Вам также понадобятся высококачественные метаданные, чтобы получить какое-либо значение из матрицы данных. Каковы были биологические условия и источники, из которых были получены образцы? Каким генам соответствуют зонды на конкретном используемом массиве? (Обратите внимание, что 9890_at - это «идентификатор набора зондов», уникальный идентификатор молекулярного зонда определенной конструкции последовательности, который затем необходимо сопоставить с геном, разные зонды для одного и того же гена не дадут абсолютно одинаковый ответ.)
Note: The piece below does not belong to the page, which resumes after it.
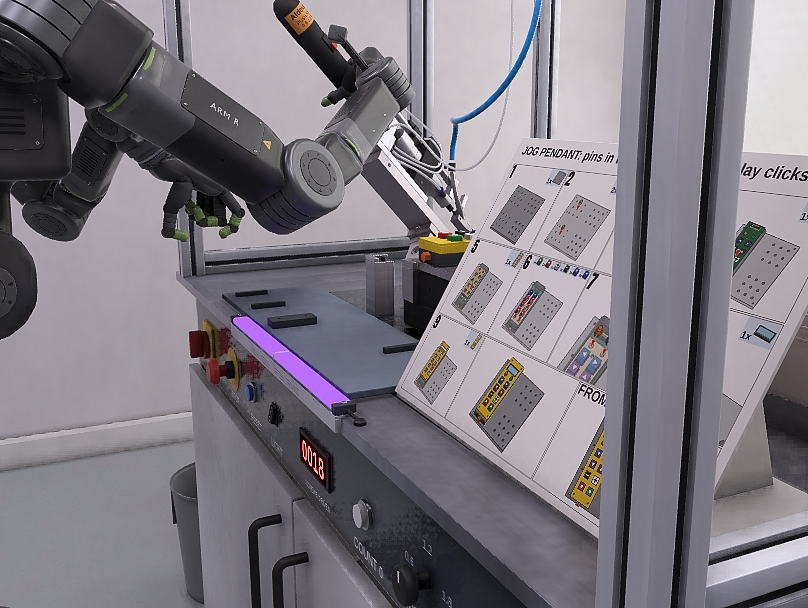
Таким образом, общедоступные базы данных микромассивов предоставляют много дополнительной информации в дополнение к обработанной матрице данных. В дополнение к GEO , который уже был упомянут, я бы порекомендовал ArrayExpress , который, по моему мнению, имеет лучший интерфейс поиска.
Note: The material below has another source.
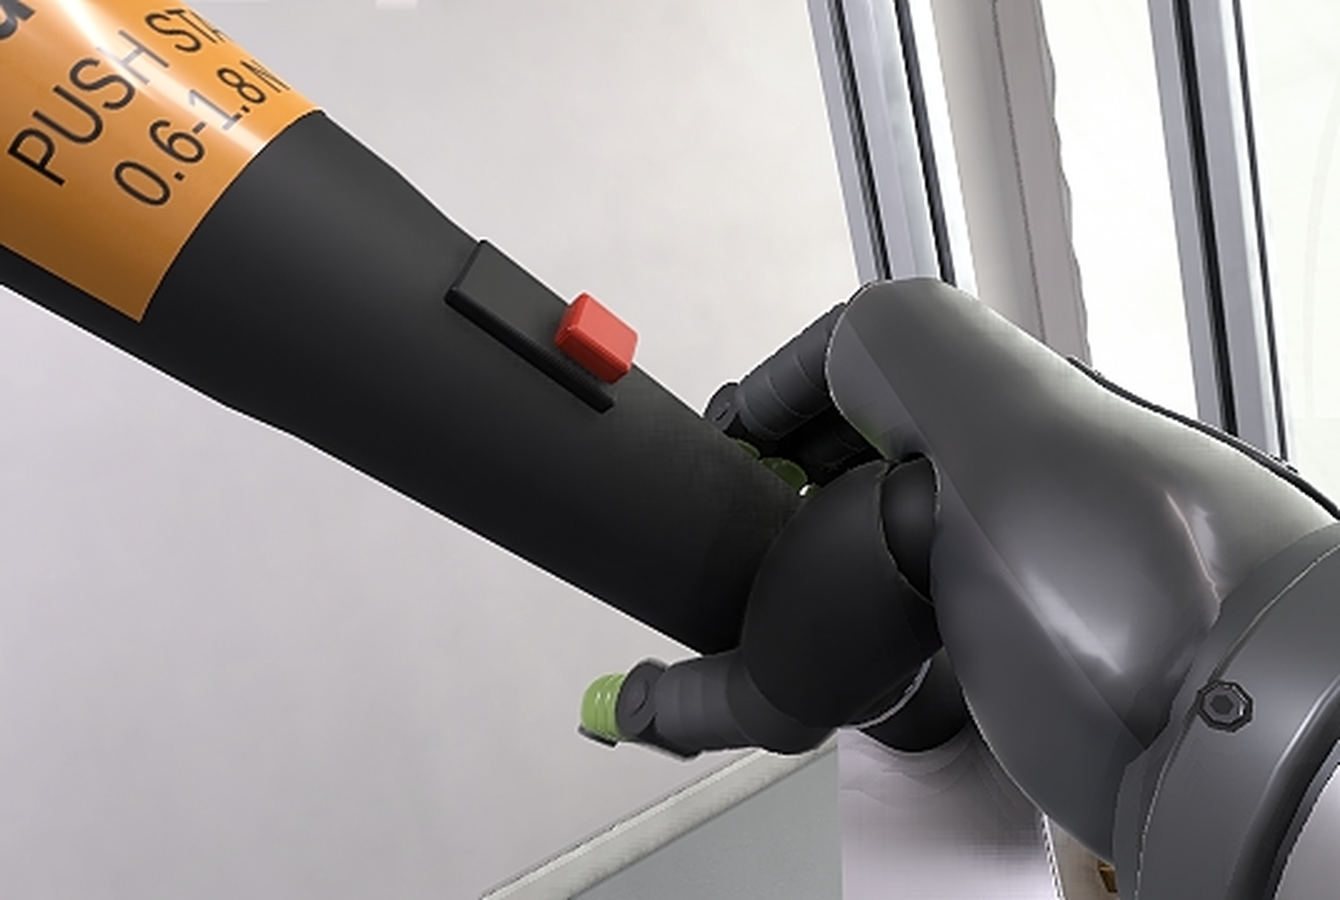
Инструментом выбора для работы с данными микрочипов для многих является биокондуктор набор программного обеспечения для языка статистического программирования R .
Bioconductor предоставляет API для загрузки необработанных данных с сопутствующими метаданными из обоих репозиториев, см. биокомплекс GEO и биокомплекс ArrayExpress .
Оба пакета, как и большинство программных продуктов для биокондуктора, поставляются с отличными «виньетками», которые представляют программное обеспечение:
GEO bioc виньетка и
Arrayexpress bioc виньетка
Эти виньетки также должны давать вам примеры получения необработанных данных и получения "Esets" (наборов выражений) из необработанных данных. В этот момент вы можете получить доступ к матрице экспрессии гена в объекте Eset биокондуктора, и у вас есть объект и API для опроса необходимых метаданных.
Обратите внимание, что существуют разные типы микрочипов. Я бы порекомендовал начать с данных из массивов Affymetrix, поскольку они, вероятно, имеют самые простые API анализа.